The auto bailouts did not feature shareholders having money thrown at them and keeping their stakes (GM and Chrysler shareholders, for instance, were almost completely wiped out in the bailout, with the new GM owned by the UAW and the US and Canadian governments; the new Chrysler was majority owned by Fiat with minority stakes held by an autoworkers pension fund and the US and Canadian governments.)
Bank bailouts were more protective of shareholders because they were mostly government purchase of distressed assets or extensions of credit,
Not really, Intel had funding from Biden's bill, and Trump told them that in order to have that money they had to give a stake to the government. In this case Intel isn't being bailed out, just securing funding for new chip foundaries
> Genuine question : When companies are bailed out by the taxpayer, why can't we then give ownership of the company to the taxpayer?
tHaT'S sOcIAlIsM
Though ironically for the first time ever, the people shouting that would actually be correct. Kind of.
If you mean in a broad "is this possible" sense though, sure, absolutely.
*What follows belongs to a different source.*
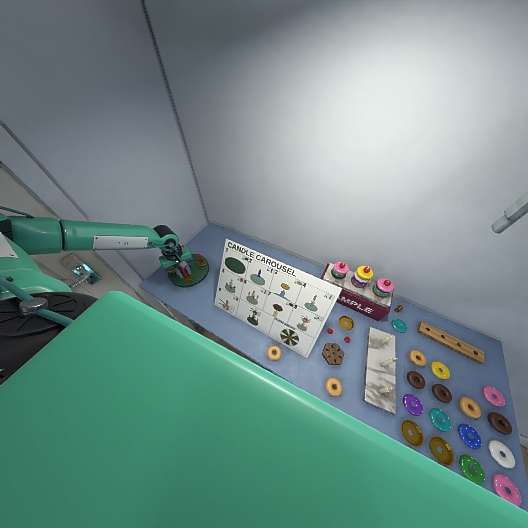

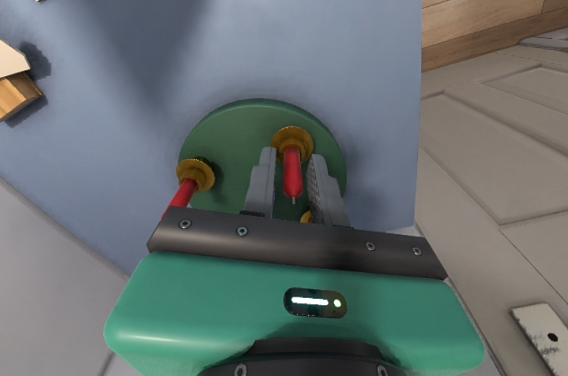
Entities owned in part or in whole by the state are not uncommon, but anytime such things are proposed in the US, the right loses it's fucking mind.
Edit: hit the comment rate wall.
> I see! But still, I don't get in what sense it is more socialist that just having people actually buy the company to save it (instead of just saving it 'for free'). If anything it makes it more capitalist if the taxpayers invest in the bailout, instead of just giving it away!
Because socialism isn't an economic system in American politics, it's a scary word that the Russians and CHYNA are. It's also completely interoperable with communism because our conservative party here has long since abandoned anything resembling reality, and even when they were here with us, they didn't know the difference between the two.
Doing it this way is capitalist because it's American. Doing it the other way is evil because it's socialist/communist, like the Russians/Chinese/North Koreans do with the lot of this rhetoric absolutely drowning in racism and nationalism. Mind you, all those countries have issues, absolutely. I'm just saying a conservative with a gun to their head couldn't actually explain those issues, they're just evil because they're not American. [ insert eagle screech here ]
Honestly the best distillation is: It's Freedom when private citizens run things, and it's Communism when the government does. The fact that the government sometimes has to give rich private citizens a shit ton of money to keep things afloat is not reflected upon.
If you try and analyze it through a lens of what these words actually mean, yeah it makes no goddamn sense at all.
But not really right? It could happen in the market, company A chooses to bailout company B by buying it and investing money to keep it afloat.
Except company A in this case is the government. No? Why is it that when it is the government doing this action, it has to gift the money instead of potentially profiting from it?
Edit : just saw the edit. I see! But still, I don't get in what sense it is more socialist, instead of just saving the companing 'for free', people actually buy (forcefully invest?) in the company to save it. If anything it makes it more capitalist if the taxpayers invest in the bailout, instead of just giving it away!
Its pure propaganda playing on American fear of socialism.
In other very capitalist economies governments did take stakes in banks in return for bailouts. The first British bank that needed one (Northern Rock) was entirely taken over by the government and shareholders just lost their money. The government bought stakes in others. It was still criticised as being too generous to shareholders and management.